The Jubilee Singers' performances were a departure from the familiar "black minstrel" genre of white musicians performing in blackface. One early review of the group's performance was headlined "Negro Minstrelsy in Church – Novel Religious Exercise", while further reviews highlighted the fact that this group of Negro minstrels were, oddly enough, "genuine negroes". "Those who have only heard the burnt cork caricatures of negro minstrelsy have not the slightest conception of what it really is," Doug Seroff quotes one review of a concert by the group as saying. This was not a uniquely American response to the group's performance, but was typical in audience receptions in Europe as well: "From the first the Jubilee music was more or less of a puzzle to the critics; and even among those who sympathised with their mission there was no little difference of opinion as to the artistic merit of their entertainments. Some could not understand the reason for enjoying so thoroughly as almost everyone did these simple unpretending songs."

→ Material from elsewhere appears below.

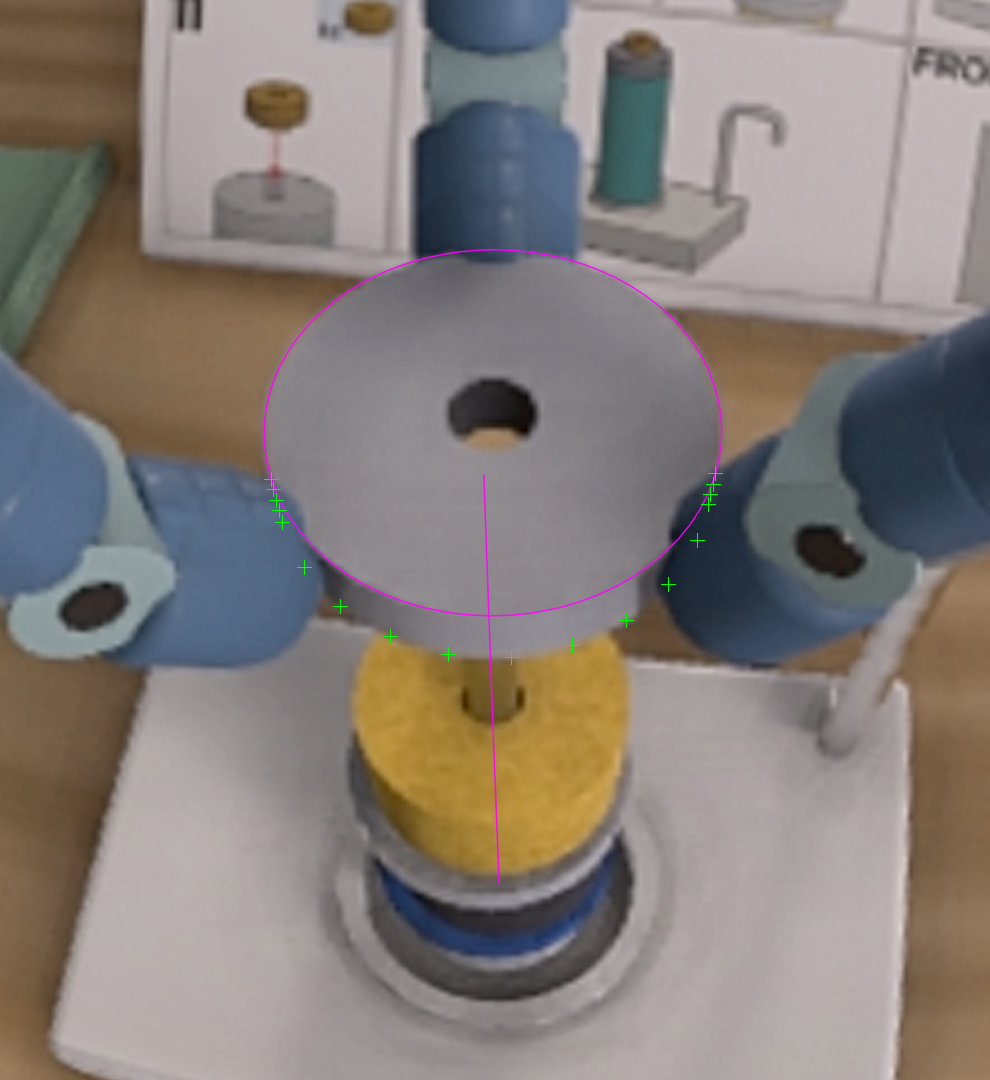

As the tour continued, audiences came to appreciate the singers' voices, and the group began to be praised. The Jubilee Singers are credited with the early popularization of the Negro spiritual tradition among white and northern audiences in the late 19th century; many were previously unaware of its existence. At first the slave songs were never sung in public, according to Ella Sheppard; "they were sacred to our parents, who used them in their religious worship and shouted over them...It was only after many months that gradually our hearts were opened to the influence of these friends and we began to appreciate the wonderful beauty and power of our songs. After the rough start, the first United States tours eventually earned $40,000 for Fisk University.

In early 1872 the group performed at the World's Peace Jubilee and International Musical Festival in Boston, and they were invited to perform for President Ulysses S. Grant at the White House in March of that year. They gave a separate performance in Washington, D.C., for Vice President Schuyler Colfax and members of the U.S. Congress. They traveled next to New York, where they performed before enthusiastic audiences at preacher Henry Ward Beecher’s Plymouth Church in Brooklyn and at Steinway Hall in Manhattan. They garnered national attention and generous donations. Staying in the New York area for six weeks, by the time they returned to Nashville, they had raised the full $20,000 White had promised the university.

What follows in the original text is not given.